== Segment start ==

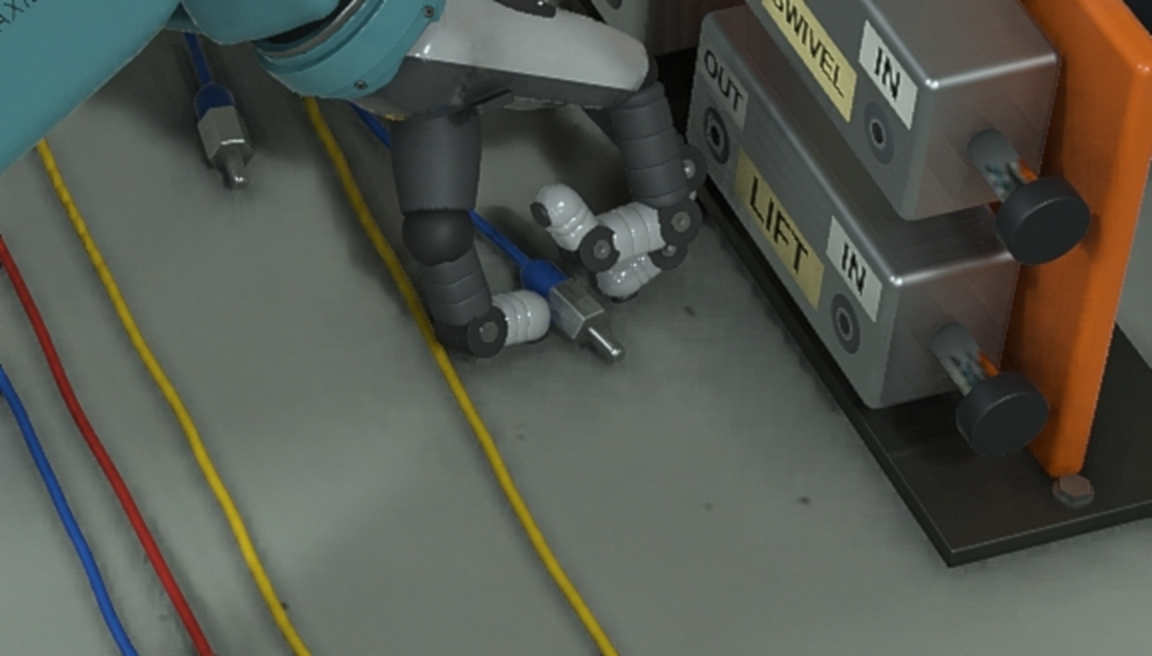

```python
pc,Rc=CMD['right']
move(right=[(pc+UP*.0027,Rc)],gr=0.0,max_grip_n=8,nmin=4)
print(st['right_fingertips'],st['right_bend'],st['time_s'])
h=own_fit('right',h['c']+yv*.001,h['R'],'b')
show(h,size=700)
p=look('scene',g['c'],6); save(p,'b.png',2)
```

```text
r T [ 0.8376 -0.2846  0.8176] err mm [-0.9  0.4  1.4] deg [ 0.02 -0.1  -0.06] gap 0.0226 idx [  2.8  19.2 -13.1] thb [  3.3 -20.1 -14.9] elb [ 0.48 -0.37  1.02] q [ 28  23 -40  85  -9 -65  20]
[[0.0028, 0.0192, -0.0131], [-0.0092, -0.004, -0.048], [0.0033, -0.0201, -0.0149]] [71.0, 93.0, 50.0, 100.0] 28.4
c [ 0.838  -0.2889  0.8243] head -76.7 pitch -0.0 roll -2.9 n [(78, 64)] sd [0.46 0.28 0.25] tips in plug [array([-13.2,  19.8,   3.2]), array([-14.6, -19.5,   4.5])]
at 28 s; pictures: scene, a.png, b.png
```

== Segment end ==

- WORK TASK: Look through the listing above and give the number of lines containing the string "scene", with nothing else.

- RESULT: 2